Le nom de l’ancien président était revenu plusieurs fois depuis le début du procès, le 8 septembre, et dans la bouche même des djihadistes du Bataclan: un enregistreur laissé dans la salle de spectacle avait capté toute l’attaque et les revendications des assaillants. «Vous ne pouvez vous en prendre qu’à votre président, François Hollande», entend-on plusieurs fois, entre deux tirs, dans cet extrait diffusé fin octobre devant la Cour.
«Avez-vous écouté cette bande audio, comment l’avez-vous vécue?» demanda à l’ex-chef de l’État l’avocat de Life for Paris, Me Jean-Marc Delas. «Cela ressemblait à une espèce de refrain, comme si c’était une signature», a commenté François Hollande. «Un message» pour nous «faire renoncer à nos interventions en Irak et en Syrie» et pour que «s’installe une rupture, une guerre de religion» entre les Français.
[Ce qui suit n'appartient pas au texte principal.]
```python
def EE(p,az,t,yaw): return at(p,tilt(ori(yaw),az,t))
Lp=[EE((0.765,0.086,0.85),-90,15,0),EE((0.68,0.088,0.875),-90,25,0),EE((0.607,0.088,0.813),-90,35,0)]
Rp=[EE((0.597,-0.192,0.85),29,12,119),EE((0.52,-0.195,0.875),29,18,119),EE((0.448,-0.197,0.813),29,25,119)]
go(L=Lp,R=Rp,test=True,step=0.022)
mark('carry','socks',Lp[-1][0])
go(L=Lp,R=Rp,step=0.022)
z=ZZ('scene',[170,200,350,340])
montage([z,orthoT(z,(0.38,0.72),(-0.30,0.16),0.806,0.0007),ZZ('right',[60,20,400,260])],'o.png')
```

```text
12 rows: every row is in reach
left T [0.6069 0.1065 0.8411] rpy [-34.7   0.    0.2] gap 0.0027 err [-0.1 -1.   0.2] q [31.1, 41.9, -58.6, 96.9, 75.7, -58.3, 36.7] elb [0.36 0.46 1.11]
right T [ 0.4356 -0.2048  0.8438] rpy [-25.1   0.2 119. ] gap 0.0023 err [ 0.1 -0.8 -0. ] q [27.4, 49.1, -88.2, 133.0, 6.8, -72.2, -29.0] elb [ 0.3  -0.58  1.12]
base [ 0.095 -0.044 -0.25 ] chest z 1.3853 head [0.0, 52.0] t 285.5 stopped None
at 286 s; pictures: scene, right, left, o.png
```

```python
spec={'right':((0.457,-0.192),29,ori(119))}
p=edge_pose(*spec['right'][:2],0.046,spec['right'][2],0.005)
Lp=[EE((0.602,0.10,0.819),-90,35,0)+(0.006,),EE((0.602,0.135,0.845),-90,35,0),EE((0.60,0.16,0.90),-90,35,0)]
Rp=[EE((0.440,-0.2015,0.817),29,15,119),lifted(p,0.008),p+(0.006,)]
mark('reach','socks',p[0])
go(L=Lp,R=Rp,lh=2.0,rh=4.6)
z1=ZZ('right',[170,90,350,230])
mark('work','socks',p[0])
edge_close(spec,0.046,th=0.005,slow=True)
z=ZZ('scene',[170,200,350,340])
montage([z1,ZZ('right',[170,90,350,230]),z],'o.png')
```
«Je ferais exactement la même chose aujourd’hui»
Le fait que son nom soit prononcé dans les revendications l’a fait réfléchir à sa propre responsabilité, a souligné l’ancien président. Mais, a-t-il affirmé, l’air grave, «je ferais exactement la même chose» aujourd’hui. «Je le dis devant les parties civiles qui souffrent, ceux qui ont perdu des êtres chers. C’est la France, nous le devions aux populations qui se faisaient massacrer».
Au terme de près de quatre heures d’audition, le président de la Cour a remercié François Hollande. Dans le box, Salah Abdeslam s’est levé, mais le magistrat est immédiatement intervenu: «Non, non, Monsieur Abdeslam, si vous avez des questions, vous passez par vos conseils.» Et le principal accusé de se rasseoir. L’audience reprendra mardi, avec les auditions de chercheurs et universitaires.